CAN WE MAKE DECISIONS WIHOUT OUR LOGICAL MIND? (PHILOSOPHICALLY)

in the philosophical sense, the question becomes much deeper:

Can a decision be called a decision if it is not guided by reason?

Psychology asks how decisions happen.

Philosophy asks what counts as a decision.

And philosophy does not give one unanimous answer.

1. The rationalist view: no — reason is essential

For philosophers in the rationalist tradition, such as René Descartes or Immanuel Kant, reason is what gives a choice the status of a true decision.

In this view:
impulses happen,
desires arise,
instincts push,
but a decision only exists when the rational will endorses an action. Without reason, what happens is merely reaction.

So from this perspective:

Without logic, there may be movement, but not meaningful choice.

Immanuel Kant especially argued that freedom lies in acting according to rational principles rather than being driven by impulse. That means:

acting from instinct = being determined,
acting from reason = exercising will.

Under this view, logic is what makes agency possible.

2. The sentimentalist view: yes — feeling can decide

Philosophers like David Hume challenged that. Hume famously argued:

“Reason is, and ought only to be, the slave of the passions.”

Meaning:
reason can calculate,
reason can compare,
but reason alone cannot choose.

For Hume, desire, emotion, and passion are what move us to act. Reason only tells us how to get what we want; it does not determine what we want.

So in this view:

A decision without logic is still a decision, because value comes from desire, not from rationality. Logic becomes instrumental, not foundational.

This reverses the rationalist model: not “reason decides and emotion interferes,” but “emotion decides and reason assists.”

3. The existentialist view: decision precedes logic

For existential thinkers like Jean-Paul Sartre, decision is not primarily rational at all. Human beings are “condemned to be free,” meaning we are always choosing, even before justification.

From this perspective: Choice comes before explanation. We act, and then construct reasons. The decision is an act of freedom, not a deduction.

That means: Logic may clarify a decision, but it does not create the freedom to decide. This is why existential choice can feel anguishing — because there may be no rational ground sufficient to determine the choice. You choose first; reasons come later.

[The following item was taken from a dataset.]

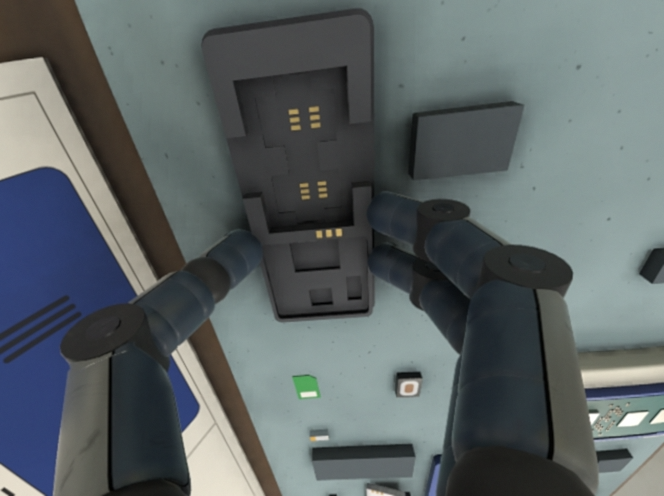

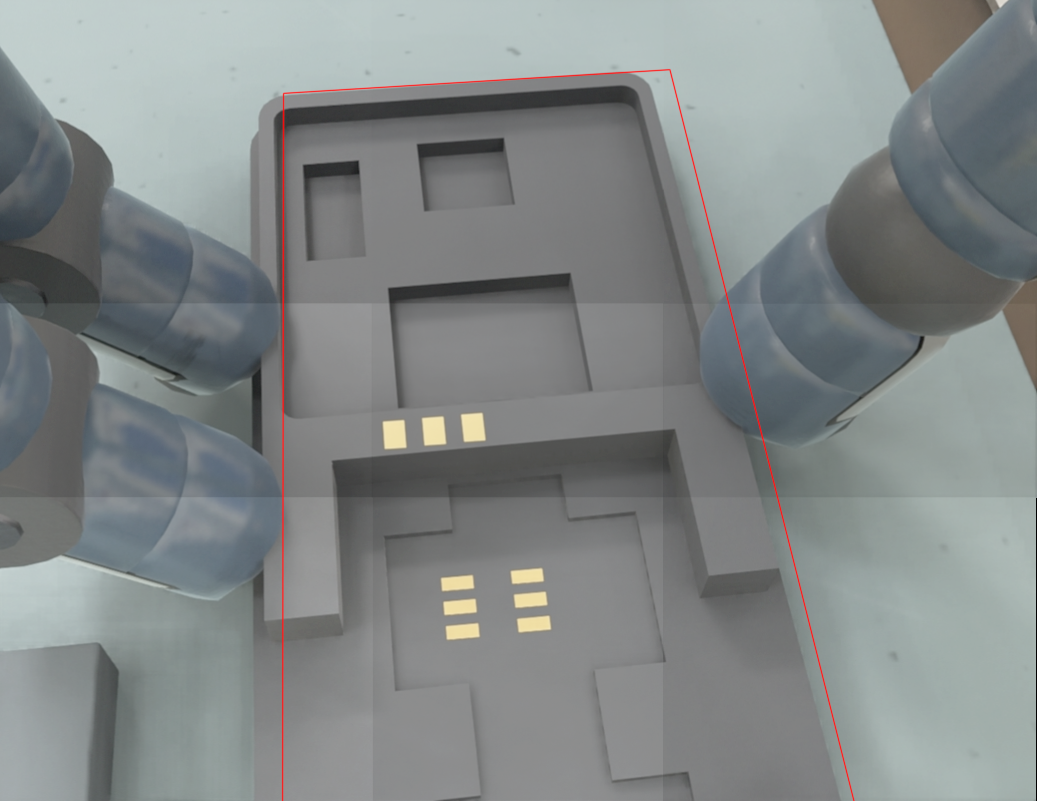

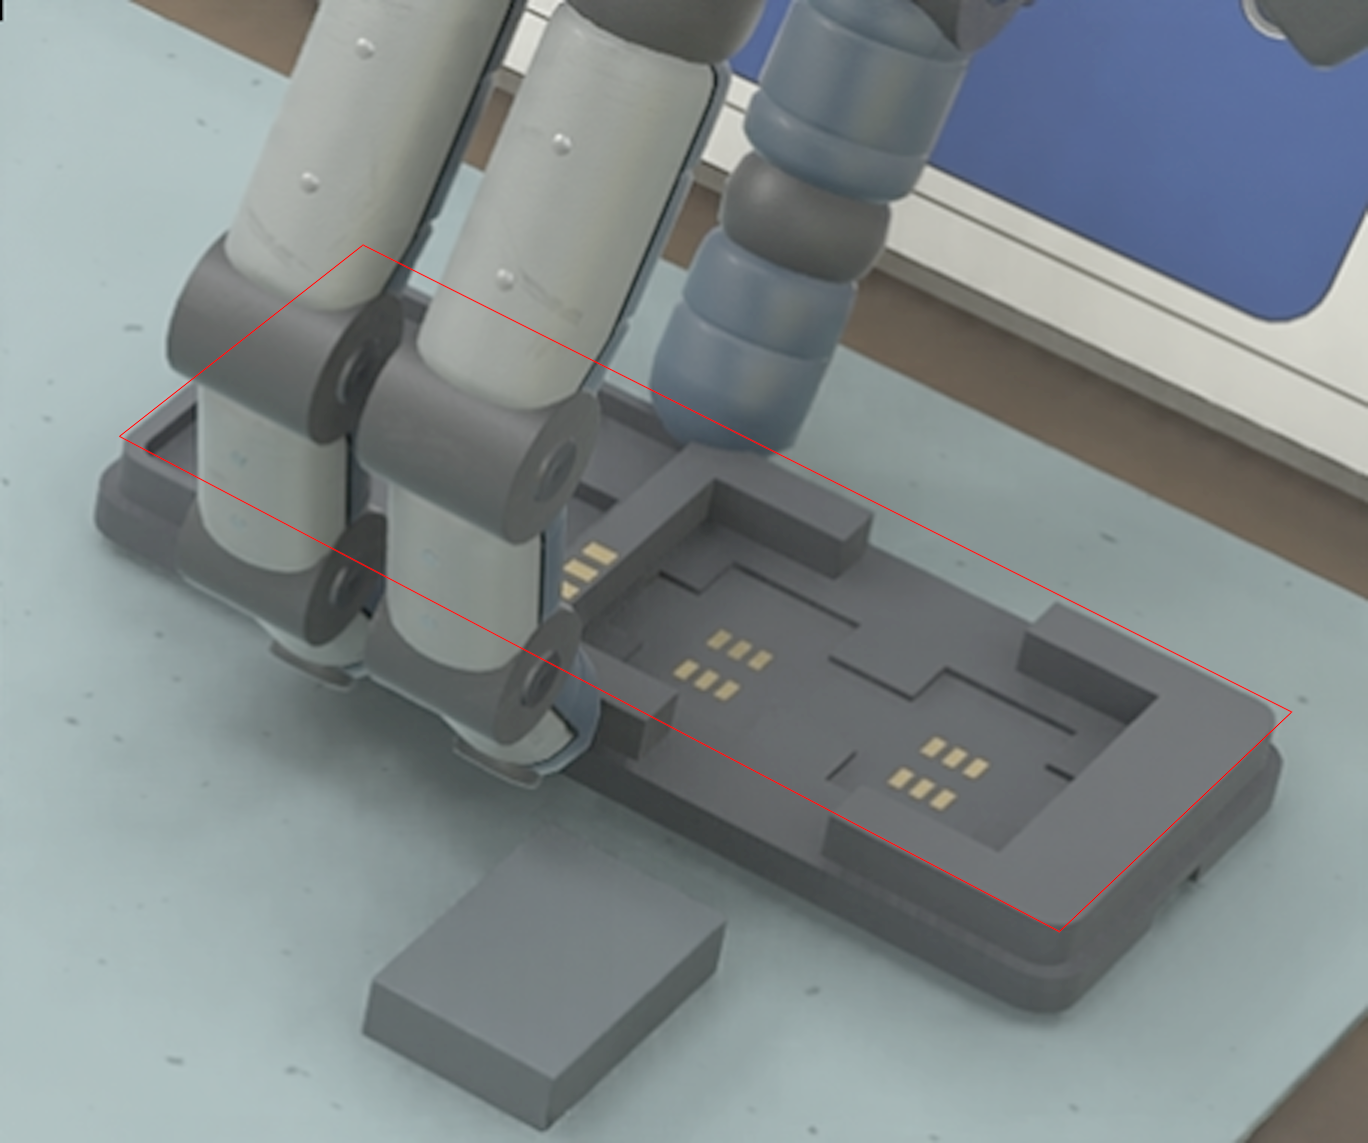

4. The deeper philosophical tension

The real issue is this: If reason is absent, is the choice still “ours”? If the decision comes from instinct or passion:

is that freedom?
or is that determination?

Rationalists say: “Without reason, the self is not governing.”
Sentimentalists say: “Emotion is part of the self, so it is still your decision.”

So the answer depends on what you believe the “self” is:
If the self is reason, then no.
If the self includes emotion, instinct, desire, then yes.

5. A possible synthesis

Perhaps the richest philosophical answer is: A decision without logic can still be a decision, but logic determines the kind of freedom that decision expresses.

Without logic: you may still choose, but you may not fully author the choice. Logic may not generate decisions, but it may transform impulse into agency.

So: Emotion may initiate the decision, but reason may be what makes it reflectively yours.

That means:
without logic, choice exists
without reflection, autonomy may be incomplete

So philosophically, the answer is neither simply yes nor no: Yes, decisions can occur without logic — but whether they count as fully free decisions depends on whether reason is considered essential to agency. That is the heart of the philosophical problem.

And it leads to one of the oldest questions in philosophy:

Are we free because we can choose, or only free when we can justify the choice?

That single question separates entire traditions of thought.